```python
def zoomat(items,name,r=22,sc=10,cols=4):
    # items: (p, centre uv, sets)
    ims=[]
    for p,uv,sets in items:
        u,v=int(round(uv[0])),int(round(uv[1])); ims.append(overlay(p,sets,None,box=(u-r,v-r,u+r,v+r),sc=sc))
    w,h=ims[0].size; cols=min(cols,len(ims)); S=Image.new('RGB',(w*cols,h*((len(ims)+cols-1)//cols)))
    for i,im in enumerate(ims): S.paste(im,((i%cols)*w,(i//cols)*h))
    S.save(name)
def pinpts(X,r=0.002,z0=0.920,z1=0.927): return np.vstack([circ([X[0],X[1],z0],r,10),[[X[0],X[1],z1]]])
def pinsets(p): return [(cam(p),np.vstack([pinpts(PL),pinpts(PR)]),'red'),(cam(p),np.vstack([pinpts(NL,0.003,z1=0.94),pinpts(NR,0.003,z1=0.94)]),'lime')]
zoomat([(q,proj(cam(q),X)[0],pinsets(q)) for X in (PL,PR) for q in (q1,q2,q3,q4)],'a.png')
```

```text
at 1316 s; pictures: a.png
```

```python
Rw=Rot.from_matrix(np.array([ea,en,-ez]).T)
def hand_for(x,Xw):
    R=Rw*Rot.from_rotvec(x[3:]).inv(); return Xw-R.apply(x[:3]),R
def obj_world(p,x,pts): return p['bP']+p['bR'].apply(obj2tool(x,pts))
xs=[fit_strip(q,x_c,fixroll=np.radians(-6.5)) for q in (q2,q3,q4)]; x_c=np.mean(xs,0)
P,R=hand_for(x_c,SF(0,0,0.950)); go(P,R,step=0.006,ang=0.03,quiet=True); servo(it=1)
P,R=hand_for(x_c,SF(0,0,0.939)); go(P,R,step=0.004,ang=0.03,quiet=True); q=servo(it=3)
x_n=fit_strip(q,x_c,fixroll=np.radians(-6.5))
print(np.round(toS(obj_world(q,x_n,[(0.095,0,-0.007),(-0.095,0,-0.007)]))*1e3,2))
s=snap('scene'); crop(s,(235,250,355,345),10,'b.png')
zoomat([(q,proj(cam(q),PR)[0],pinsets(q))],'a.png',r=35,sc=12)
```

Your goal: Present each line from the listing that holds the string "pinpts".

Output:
def pinpts(X,r=0.002,z0=0.920,z1=0.927): return np.vstack([circ([X[0],X[1],z0],r,10),[[X[0],X[1],z1]]])
def pinsets(p): return [(cam(p),np.vstack([pinpts(PL),pinpts(PR)]),'red'),(cam(p),np.vstack([pinpts(NL,0.003,z1=0.94),pinpts(NR,0.003,z1=0.94)]),'lime')]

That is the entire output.